Мы хотели было протестовать, но он улыбнулся нам и продолжал:

– Я только подобие творца, но я испытывал такие минуты. И эти минуты составляют единственное наслаждение художника. Если бы их не было, никто бы и писать не стал. После, когда приходится приводить в порядок все то, что носится в голове, когда приходится излагать все это на бумаге, – тут-то и начинается мученье. Вот я вам расскажу, как явилась у меня мысль маленького рассказа, который вы, может быть, помните, – «Ася». Вот как это было. Проездом остановился я в маленьком городке на Рейне. Вечером, от нечего делать, вздумал я поехать кататься на лодке. Вечер был прелестный. Ни об чем не думая, лежал я в лодке, дышал теплым воздухом, смотрел кругом. Проезжаем мы мимо небольшой развалины; рядом с развалиной домик в два этажа.

Из окна нижнего этажа смотрит старуха, а из окна верхнего – высунулась голова хорошенькой девушки. Тут вдруг нашло на меня какое-то особенное настроение. Я стал думать и придумывать, кто эта девушка, какая она, и зачем она в этом домике, какие ее отношения к старухе, – и так тут же в лодке и сложилась у меня вся фабула рассказа. А то вот еще: в «Затишье», в описании сцены свидания, мне никак не давалось описание утра. Только сижу я раз в своей комнате за книгой, – вдруг точно что-то толкнуло меня – прошептало мне: «Невинная торжественность утра». Я вскочил даже: «Вот они! вот они, настоящие слова!»

– Говорят, Занд, – заметил мой муж, – писала так легко, что излагала свои идеи прямо набело?

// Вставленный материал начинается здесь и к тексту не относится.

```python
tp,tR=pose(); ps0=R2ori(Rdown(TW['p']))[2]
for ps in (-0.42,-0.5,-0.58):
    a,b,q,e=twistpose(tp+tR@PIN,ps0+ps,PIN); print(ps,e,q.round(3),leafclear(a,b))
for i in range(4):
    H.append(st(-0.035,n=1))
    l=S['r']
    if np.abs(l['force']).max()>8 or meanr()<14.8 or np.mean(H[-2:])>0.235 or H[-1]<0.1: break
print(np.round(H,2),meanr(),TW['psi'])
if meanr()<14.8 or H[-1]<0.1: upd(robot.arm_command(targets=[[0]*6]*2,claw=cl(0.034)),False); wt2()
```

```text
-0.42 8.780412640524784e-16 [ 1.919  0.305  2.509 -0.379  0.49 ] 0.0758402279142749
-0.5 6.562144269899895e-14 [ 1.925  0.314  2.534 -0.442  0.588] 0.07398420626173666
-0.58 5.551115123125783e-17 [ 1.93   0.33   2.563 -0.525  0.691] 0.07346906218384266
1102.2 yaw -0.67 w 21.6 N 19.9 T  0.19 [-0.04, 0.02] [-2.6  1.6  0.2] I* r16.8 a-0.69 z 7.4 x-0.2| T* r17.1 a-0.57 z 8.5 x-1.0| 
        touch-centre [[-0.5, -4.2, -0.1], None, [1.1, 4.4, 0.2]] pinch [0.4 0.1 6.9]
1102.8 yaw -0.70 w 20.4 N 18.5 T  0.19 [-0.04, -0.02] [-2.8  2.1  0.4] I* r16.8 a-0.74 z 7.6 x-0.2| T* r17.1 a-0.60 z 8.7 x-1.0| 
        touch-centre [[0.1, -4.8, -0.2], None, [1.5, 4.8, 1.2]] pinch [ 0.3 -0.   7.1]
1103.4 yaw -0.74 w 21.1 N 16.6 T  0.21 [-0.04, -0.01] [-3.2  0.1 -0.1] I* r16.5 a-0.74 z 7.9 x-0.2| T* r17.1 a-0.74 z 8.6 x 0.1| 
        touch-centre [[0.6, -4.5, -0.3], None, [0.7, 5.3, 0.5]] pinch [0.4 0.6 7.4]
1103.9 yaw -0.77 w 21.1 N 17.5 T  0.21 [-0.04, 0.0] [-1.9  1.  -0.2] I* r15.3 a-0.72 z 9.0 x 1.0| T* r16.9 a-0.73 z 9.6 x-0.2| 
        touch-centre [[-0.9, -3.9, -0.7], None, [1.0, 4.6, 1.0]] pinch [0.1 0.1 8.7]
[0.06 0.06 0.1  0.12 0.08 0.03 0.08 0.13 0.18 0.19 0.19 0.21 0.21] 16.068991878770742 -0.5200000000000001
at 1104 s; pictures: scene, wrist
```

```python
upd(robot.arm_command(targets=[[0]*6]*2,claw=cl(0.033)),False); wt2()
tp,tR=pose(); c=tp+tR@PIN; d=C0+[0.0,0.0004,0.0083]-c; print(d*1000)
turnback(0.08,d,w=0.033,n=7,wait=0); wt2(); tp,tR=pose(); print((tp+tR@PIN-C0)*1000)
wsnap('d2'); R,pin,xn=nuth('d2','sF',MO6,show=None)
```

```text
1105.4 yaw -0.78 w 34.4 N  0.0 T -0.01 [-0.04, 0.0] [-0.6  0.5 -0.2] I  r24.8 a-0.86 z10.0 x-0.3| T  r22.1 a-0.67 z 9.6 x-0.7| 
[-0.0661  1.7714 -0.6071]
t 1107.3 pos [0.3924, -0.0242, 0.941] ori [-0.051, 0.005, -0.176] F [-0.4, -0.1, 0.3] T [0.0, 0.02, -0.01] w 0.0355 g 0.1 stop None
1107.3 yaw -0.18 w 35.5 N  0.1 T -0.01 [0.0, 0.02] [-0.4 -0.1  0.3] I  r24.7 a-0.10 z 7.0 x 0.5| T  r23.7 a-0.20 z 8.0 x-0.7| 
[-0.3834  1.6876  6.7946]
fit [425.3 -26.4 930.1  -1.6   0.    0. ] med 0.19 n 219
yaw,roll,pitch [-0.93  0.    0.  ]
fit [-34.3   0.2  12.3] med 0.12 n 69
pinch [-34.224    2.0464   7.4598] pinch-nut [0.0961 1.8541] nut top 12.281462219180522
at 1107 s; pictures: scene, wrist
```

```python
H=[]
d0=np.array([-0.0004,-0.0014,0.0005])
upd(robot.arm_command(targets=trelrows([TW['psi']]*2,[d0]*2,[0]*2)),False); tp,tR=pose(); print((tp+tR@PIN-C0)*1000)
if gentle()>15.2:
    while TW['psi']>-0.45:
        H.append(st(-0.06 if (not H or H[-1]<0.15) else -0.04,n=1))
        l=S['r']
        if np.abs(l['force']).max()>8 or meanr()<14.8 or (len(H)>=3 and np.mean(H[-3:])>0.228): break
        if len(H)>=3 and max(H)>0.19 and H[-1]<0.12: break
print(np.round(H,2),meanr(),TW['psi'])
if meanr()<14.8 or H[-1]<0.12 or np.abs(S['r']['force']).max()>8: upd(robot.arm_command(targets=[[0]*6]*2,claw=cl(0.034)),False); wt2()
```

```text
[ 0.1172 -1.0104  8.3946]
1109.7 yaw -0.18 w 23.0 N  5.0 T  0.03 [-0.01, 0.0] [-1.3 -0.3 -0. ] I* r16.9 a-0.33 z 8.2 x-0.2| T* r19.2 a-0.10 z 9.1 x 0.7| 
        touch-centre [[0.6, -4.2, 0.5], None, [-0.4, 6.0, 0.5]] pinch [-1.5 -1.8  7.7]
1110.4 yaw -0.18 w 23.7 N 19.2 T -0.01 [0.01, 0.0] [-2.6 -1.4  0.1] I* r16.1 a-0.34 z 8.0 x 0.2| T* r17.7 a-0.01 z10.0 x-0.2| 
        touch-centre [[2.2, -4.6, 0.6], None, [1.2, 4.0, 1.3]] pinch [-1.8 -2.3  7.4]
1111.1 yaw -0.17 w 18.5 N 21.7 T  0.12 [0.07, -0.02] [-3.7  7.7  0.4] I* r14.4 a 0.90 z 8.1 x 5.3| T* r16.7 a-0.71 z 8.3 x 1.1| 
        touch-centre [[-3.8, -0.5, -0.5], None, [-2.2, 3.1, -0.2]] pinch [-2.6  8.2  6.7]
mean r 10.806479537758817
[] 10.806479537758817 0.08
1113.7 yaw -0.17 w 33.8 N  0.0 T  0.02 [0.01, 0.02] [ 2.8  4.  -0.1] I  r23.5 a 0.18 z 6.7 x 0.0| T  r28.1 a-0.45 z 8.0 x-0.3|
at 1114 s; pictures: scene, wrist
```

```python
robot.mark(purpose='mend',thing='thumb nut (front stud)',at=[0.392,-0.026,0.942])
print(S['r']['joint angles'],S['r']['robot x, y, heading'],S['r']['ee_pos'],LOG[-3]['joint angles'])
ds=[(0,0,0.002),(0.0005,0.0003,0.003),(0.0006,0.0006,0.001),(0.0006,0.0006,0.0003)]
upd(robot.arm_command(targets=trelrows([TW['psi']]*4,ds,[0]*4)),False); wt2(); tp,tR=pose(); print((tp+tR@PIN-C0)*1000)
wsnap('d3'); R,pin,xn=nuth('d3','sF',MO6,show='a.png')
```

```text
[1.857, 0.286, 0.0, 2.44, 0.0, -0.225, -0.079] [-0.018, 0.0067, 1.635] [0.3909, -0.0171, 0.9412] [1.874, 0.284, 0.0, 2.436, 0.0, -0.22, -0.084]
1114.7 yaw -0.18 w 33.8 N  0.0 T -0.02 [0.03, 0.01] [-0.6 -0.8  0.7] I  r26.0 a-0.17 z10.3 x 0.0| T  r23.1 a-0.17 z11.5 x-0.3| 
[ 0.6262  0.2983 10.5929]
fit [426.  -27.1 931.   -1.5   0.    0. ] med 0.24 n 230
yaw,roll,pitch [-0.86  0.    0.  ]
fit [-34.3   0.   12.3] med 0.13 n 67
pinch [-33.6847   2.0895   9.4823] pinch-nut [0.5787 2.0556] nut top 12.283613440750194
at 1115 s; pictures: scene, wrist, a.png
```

– Да, но она долго вынашивала их в себе; у каждого писателя своя манера работать. Со мной бывает разно. Чаще всего меня преследует образ, а схватить его я долго не могу. И странно: часто выясняется мне прежде какое-нибудь второстепенное лицо, а затем уже главное. Так, например, в «Рудине» мне прежде всего ясно представился Пигасов, представилось, как он заспорил с Рудиным, как Рудин отделал его, – и после того уже и Рудин передо мной обрисовался. Иной раз напишешь с вечера сцену, – как будто хорошо, на другой день перечтешь и приходишь в отчаяние: кажется, если бы сам черт на смех водил твоим пером – хуже бы не могло выйти. Так и мучаешься над каждой страницей. Я обыкновенно, когда кончу какую-нибудь вещь, перечту, перепишу и уже больше не перечитываю. Дам сначала прочитать кому-нибудь такому, кто мне правду скажет, – Анненкову, например, – а там уж прямо и отправляю в печать.


Людвиг Пич:

Он был по природе ленив: в его крови глубоко жила «обломовщина». Он брался за перо почти всегда под влиянием внутренней потребности творчества, не зависевшей от его воли. В течение целых дней и недель он мог отстранять от себя это побуждение, но совершенно от него отделаться он был не в силах. Образы, вызываемые личными воспоминаниями, картины, сохранившиеся в его памяти, возникали в его фантазии неизвестно почему и откуда и все более и более осаждали его и заставляли его рисовать – какими они ему представляются, и записывать, что они говорят ему и между собою. Часто слышал я, как он во время этих рабочих часов, под влиянием непреодолимой потребности, запирался в своей комнате и, подобно льву в клетке, шагал и стонал там. В эти дни, еще за утренним чаем, мы слышали от него трагикомическое восклицание: «Ох, сегодня я должен работать!» Раз усевшись за работу, он как бы физически переживал все то, о чем писал.


Петр Дмитриевич Боборыкин:

– Сочинять, – продолжал он, – я никогда ничего не мог. Чтобы у меня что-нибудь вышло, надо мне постоянно возиться с людьми, брать их живьем. Мне нужно не только лицо, его прошедшее, вся его обстановка, но и малейшие житейские подробности. Так я всегда писал, и все, что у меня есть порядочного, дано жизнью, а вовсе не создано мною. Настоящего воображения у меня никогда не было.